先日のゼミで『〈自己完結社会〉の成立』の第8章「〈共同〉の条件とその人間学的基盤」から、「共同のための作法や知恵」について扱いました。
ここでは、人間存在が他者とともに何かを作り上げていく「共同行為」を念頭に、負担を伴う〈共同〉をどのように受け入れ実践してきたのかということが焦点となります。
まず私が、このあたりの内容を書くときに意識していたのは、
- ①「自立した個人」を含む西洋近代世界が理想としてきた人間像とは異なる人間像を描くことを目指す。
- ②濃密な〈共同〉を実践しなければならなかった時代の人々が、どのような心構えや価値観を通じて〈共同〉に向き合おうとしてきたのかを、思考実験を交えながら“知恵”として抽出すること。
- ③現代の私たちに繋がる人々が大切にしてきた価値観や人間観を描き、言語化すること。
という3点で、ここに友人である増田敬祐さんの影響と、自分自身の経験がありました。
私はもともとサブカル的なものに興味がある人間ですので、映画、ドラマ、小説だけでなく漫画、アニメ、ゲーム、ネット空間における言説など、③を検討するためには、いろいろな作品に描かれる人間観を参照してきました。
(ただ、作品を観たり読んだりする時間が余り取れないため、個別的なジャンルにフォーカスするとなると、把握している作品はそれほど多いとは言えません)
こうした意味では、執筆当時、決して「少年漫画」を突出して意識したわけではなかったのですが、いまから結果的に読み直してみると、「少年漫画」で繰り返し描かれてきた主題と多くの接点があることに自分でも気づかされます。
実際、この本を刊行してすぐ『鬼滅の刃』と出会いましたが、ここにも多くの接点があり、このことを一度エッセイで書いたことがあります。
上柿崇英(2022d)「『鬼滅の刃』に見る、〈救い〉と〈信頼〉の物語」「『鬼滅の刃』に見る、〈救い〉と〈信頼〉の物語」『ニューサポート高校「国語」』、vol.37(2022年春号)、東京書籍)
以上のことから興味深い論点が二つ導出されます。
ひとつ目は、現在、事実として「少年漫画」に描かれている価値観や人間像と、②に関する、過去の時代に〈共同〉と日々向き合ってきた人々の価値観や人間像を、例えば民俗学の知見などを深めたうえで、改めて比較したときに何が見えるのかということです。
執筆時、私はこのことを意識していませんでした。そこには本当に連続性があるのか? あるいは実は連続性はほとんどなかったりするのか?
もしも前者なら、私の試みはズレていなかったとうことになりますが、もしも後者なら、私たちに馴染みの価値観や人間像は、比較的最近の特定の時代に形作られたものだということになります。このことは、一度ちゃんと考えてみる必要があると思います。
ふたつ目は、これも事実として「少年漫画」が海外でも非常に人気があるということをどのように理解するのかというものです。

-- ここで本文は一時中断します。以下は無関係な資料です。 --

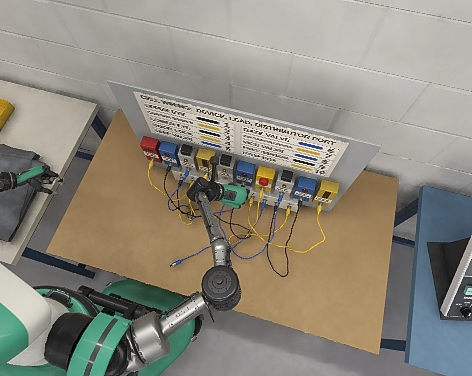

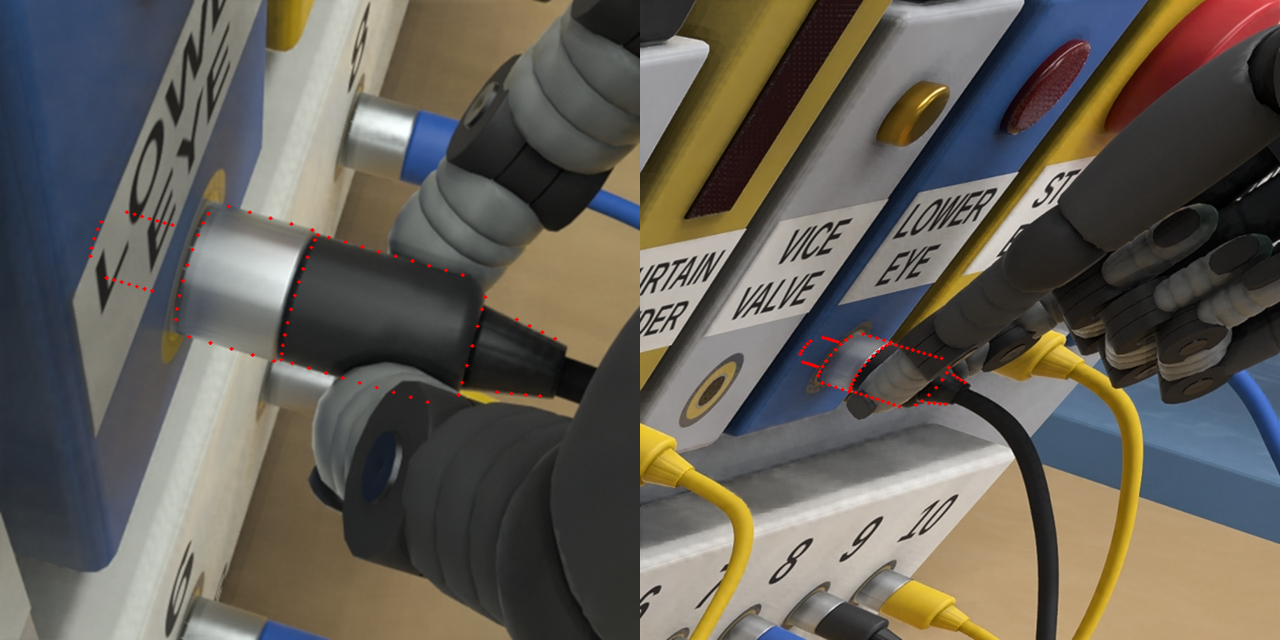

前述のように、この本で書かれている価値観や人間像は、①自立した個人(西洋近代思想)とは対立するものです。そしてこの本の内容と「少年漫画」に多くの接点があるとするなら、①自立した個人(西洋近代思想)と「少年漫画」は、論理的に言って、対立することになるはずです。
そうすると、西洋世界の人々が「少年漫画」に共感するときに、そこで描かれる主題や価値観、人間像は、①自立した個人(西洋近代思想)と相容れないし、さらに言えば現在の多様性や自己決定などとも矛盾することになる可能性が高いのですが、このことをどのように理解しているのかということです。
可能性の一つは、西洋世界の人々がその矛盾に気づいていないというものです。もしそうなら、「共同のための作法や知恵」として論じてきた価値観、人間観は、①自立した個人(西洋近代思想)を問いなおしていく契機として有用だということになると思います。
もうひとつの可能性は、西洋世界の人々が「少年漫画」に共感するときに、実は本来の価値観や人間像を、①自立した個人(西洋近代思想)とは矛盾しない別のロジックで理解(誤認)しており、結果的に矛盾が成立していないということです。
西洋世界では①自立した個人(西洋近代思想)より深い部分で、キリスト教由来の「隣人愛」がセットになっていますので、例えば〈自立した個人〉+「隣人愛」で解釈されている、ということが考えられます。
このあたりのことについても、機会を見つけて掘り下げて考えてみたいところです。